展示@第3回恵比寿映像祭
ダニエル・クルックスの作品は、太極拳をする老人の映像が、その動きを維持したまま水平方向に引き伸ばされ、時間が経つとまったく違う世界に変化している。映像テクノロジーとしてとにかくカッコイイ。
展示で一番気に入ったのがダヴィッド・クレルボの「幸福なモーメントの諸断面」。
ある広場にボール遊びをする子どもとその家族がいる。その瞬間を数百枚のカメラが捉え、その静止画をスライドショーにしている。
空中に静止するボールを見つめる子どものアップ、ロング、その子どもに寄り添う老人をあらゆる角度から。その家族とは無関係に行き過ぎる人の表情も。
その瞬間を撮るために何個のカメラを用意したのだろうか。
瞬間を切り取るのがカメラとは昔から言われているが、ここまで徹底してそれを実現したことは無かったのではないか。
すでに極めつくされたと言われている写真と映像の試みに、まだ手がけられてないことがあるという事実を目のあたりにさせられた。そして、その取り組みがきわめて美しい作品となって結実している。

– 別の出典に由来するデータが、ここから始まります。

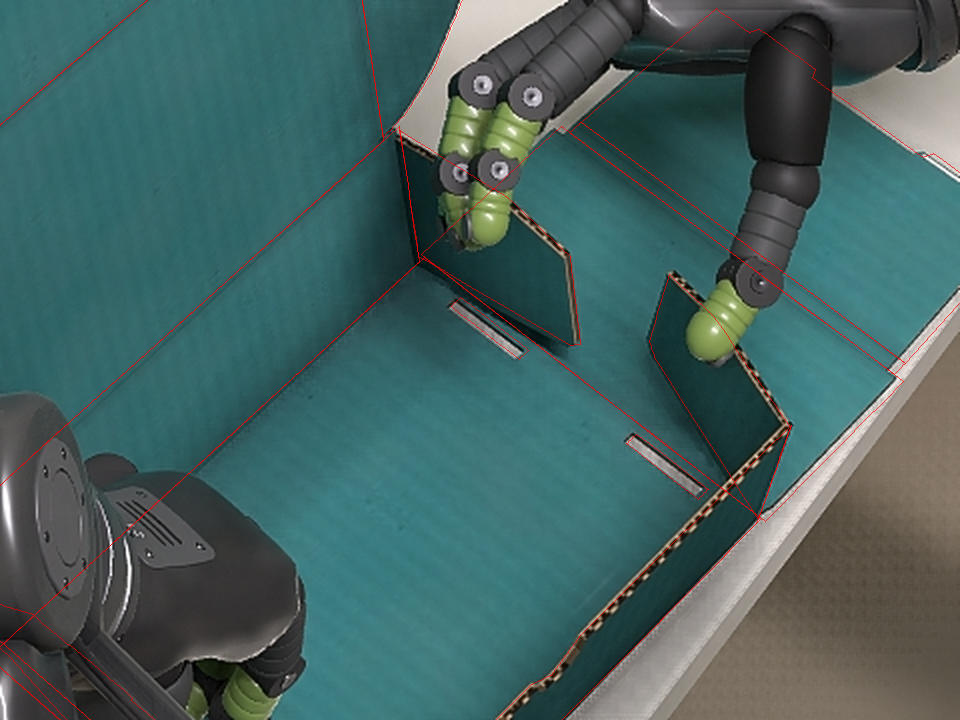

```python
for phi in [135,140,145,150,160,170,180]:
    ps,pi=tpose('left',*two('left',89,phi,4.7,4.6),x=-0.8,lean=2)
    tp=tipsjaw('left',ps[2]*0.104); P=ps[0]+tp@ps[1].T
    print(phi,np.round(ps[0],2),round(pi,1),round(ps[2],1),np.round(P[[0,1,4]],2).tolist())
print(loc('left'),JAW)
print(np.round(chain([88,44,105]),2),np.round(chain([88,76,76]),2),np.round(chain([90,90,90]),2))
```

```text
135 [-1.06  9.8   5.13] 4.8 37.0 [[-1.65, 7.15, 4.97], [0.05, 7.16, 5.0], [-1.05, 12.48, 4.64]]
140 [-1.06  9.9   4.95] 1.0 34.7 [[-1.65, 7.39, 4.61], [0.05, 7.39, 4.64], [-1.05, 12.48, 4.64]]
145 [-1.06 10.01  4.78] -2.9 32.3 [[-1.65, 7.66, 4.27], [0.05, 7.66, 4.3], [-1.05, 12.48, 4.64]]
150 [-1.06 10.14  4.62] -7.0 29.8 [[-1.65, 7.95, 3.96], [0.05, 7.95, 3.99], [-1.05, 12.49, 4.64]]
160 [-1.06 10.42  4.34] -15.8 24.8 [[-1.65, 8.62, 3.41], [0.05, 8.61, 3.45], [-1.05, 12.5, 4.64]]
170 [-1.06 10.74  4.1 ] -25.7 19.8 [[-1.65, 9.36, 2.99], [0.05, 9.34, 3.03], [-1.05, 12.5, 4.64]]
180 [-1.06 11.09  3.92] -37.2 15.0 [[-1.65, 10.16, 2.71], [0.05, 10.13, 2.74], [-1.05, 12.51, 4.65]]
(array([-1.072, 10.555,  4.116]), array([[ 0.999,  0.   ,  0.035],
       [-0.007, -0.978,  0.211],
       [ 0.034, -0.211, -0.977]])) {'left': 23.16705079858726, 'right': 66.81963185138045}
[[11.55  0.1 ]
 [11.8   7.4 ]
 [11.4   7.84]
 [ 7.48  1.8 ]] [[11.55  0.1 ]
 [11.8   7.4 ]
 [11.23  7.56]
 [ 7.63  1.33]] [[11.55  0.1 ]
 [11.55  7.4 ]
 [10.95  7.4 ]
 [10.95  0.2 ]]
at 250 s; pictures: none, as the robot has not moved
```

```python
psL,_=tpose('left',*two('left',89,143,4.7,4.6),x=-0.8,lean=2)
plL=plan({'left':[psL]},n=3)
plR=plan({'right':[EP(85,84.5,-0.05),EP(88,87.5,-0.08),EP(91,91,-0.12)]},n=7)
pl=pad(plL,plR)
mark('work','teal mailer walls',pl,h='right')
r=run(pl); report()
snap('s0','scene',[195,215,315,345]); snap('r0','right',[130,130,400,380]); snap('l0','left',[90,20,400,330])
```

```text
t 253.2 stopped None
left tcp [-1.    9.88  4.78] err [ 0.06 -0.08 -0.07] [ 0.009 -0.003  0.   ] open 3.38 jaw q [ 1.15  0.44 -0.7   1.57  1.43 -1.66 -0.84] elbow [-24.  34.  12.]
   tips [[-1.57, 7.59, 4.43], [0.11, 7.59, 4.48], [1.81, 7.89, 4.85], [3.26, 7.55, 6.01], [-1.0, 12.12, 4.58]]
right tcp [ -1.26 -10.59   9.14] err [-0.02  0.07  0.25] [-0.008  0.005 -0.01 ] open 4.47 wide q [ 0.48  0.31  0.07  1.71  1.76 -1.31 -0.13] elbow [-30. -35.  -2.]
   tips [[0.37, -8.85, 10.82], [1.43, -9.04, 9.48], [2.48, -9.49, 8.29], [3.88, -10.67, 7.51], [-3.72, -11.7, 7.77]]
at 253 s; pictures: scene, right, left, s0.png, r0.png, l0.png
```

黒坂圭太のアニメーション「緑子」のプレビュー映像とスケッチがあったが、これはかなりそそられた。手描きでコツコツと作ってきた映像。自由なイマジネーションがわくわくさせる。
映像上映があったらしいのだが、終わっていて残念。夏に公開されるようなので必須チェック。
スーパーフレックスのマクドナルド水浸しも面白かったが、ハリウッドの大規模セット映像制作からすればこの程度は珍しくないのだろうか。映像を見ながら、不景気で空いたスタジオを活用していっちょ現代アートでもやってみるかと画策する映画業界人のことを空想した。
ツァオ・フェイの作品で久しぶりにセカンドライフを見た。話題になっていた当時から寂しいと思っていたが、今日ではもっと寒々としている。誰かセカンドライフの廃墟ツアーを企画しないだろうか。
作品は未だにバーチャル空間と人間の空虚感を描いていて、驚くくらい遅れている。
展示の全体を見て思ったことは4Kプロジェクタが一般的になったということ。横浜映像祭のときはこれの分配で物議を呼んだらしいが、今日では手軽になったのだろうか。おかげでいずれの展示でも高精細な映像が楽しめた。
あと、展示空間にもアナウンスメントが入るのはいかがなものか。「カルガリ博士」に浸っているときに「ご来場のお客様にお知らせ…」というのが入るのは鑑賞の邪魔になることいちじるしい。